- Born: September 5, 1908 Bong-an Village, Yangju, Gyeonggi Province, Korean Empire
- Died: August 1, 1988 (aged 79) Seoul, South Korea
- Resting place: 2nd Canaan Farmer's School in Gangwon-do, South Korea
- Known for: South Korean agrarian movement leader
- Spouse: Kim Bonghee
- Children: 5
- Awards: Ramon Magsaysay Award, Inchon Cultural Award, Order of Saemaeul Service Merit,

Korean name
- Hangul: 김용기
- Hanja: 金容基
- RR: Gim Yonggi
- MR: Kim Yonggi
- Website: Ilga Memorial Foundation

= Kim Yong-ki =

South Korean agrarian (1908–1988)

Kim Yong-ki (September 5, 1908 – August 1, 1988) was a South Korean agrarian movement leader, Christian and philosopher.
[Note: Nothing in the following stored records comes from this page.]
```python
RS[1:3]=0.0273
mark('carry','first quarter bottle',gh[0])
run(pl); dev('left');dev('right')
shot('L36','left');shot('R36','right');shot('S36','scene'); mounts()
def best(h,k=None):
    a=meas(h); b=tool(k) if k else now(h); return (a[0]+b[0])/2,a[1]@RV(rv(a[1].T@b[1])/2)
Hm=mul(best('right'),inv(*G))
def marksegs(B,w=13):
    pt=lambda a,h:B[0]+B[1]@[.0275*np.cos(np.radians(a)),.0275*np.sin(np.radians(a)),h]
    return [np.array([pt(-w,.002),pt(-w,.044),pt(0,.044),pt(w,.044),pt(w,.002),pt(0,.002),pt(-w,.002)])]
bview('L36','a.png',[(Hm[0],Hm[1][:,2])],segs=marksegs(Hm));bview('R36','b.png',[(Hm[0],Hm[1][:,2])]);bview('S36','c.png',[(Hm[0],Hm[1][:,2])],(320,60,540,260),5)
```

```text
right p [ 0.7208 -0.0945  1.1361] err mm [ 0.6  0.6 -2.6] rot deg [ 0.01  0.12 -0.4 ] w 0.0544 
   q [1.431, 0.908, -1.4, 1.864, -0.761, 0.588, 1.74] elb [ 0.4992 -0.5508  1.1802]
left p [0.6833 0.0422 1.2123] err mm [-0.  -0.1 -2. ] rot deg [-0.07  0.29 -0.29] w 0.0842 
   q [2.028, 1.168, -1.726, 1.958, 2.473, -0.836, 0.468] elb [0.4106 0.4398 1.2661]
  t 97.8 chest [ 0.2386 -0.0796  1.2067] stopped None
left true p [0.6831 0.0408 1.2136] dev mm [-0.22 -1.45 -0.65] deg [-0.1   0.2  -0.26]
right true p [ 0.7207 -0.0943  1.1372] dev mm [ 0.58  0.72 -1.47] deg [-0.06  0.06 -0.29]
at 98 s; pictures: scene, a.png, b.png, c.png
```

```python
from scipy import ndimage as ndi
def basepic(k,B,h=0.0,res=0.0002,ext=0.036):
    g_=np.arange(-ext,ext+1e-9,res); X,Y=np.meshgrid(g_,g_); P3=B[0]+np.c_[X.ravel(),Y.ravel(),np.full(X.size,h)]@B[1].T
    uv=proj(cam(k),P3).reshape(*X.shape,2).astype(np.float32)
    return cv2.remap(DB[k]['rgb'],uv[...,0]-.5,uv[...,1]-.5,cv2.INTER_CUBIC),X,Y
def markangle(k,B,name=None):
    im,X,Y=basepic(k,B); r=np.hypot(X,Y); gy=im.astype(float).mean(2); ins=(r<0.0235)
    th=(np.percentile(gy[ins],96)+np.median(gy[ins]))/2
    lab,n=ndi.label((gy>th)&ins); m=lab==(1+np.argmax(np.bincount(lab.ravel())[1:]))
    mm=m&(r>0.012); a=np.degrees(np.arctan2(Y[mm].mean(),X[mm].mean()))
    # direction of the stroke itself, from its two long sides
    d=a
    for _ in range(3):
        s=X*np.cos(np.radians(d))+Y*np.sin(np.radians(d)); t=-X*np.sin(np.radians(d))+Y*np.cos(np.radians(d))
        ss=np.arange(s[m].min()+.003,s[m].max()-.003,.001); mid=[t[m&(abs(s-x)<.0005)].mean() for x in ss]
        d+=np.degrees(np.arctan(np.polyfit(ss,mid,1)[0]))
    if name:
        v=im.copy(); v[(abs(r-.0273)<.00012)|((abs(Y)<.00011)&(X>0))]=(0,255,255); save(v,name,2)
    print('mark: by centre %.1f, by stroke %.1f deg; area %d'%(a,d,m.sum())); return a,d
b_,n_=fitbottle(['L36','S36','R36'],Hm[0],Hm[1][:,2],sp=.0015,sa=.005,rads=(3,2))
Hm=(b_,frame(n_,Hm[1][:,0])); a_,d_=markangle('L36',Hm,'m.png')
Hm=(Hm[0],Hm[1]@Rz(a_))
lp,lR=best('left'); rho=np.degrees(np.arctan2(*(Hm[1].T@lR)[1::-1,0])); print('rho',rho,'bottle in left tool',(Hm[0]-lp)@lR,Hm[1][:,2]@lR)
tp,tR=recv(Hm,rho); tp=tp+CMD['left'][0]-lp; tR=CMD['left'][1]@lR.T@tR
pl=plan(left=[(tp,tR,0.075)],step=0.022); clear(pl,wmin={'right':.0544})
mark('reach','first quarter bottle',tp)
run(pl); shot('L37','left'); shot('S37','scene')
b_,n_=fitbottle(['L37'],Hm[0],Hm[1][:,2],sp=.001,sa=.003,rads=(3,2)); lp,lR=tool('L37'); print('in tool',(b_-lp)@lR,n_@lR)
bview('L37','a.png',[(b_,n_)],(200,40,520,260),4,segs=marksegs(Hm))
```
He was a pioneer in waste land cultivation, and strove to demonstrate through his work that life as a farmer can be fulfilling and productive. His mission was to induce dynamic spiritual, inspirational, and economic change in rural areas of South Korea. He is considered one of the founding fathers of the New Community Movement, the foundation of South Korea's modernization. He founded the Canaan School in Gwangju, Gyeonggi, in 1962. In recognition of his work, he was awarded the Ramon Magsaysay Award for Public service in 1966.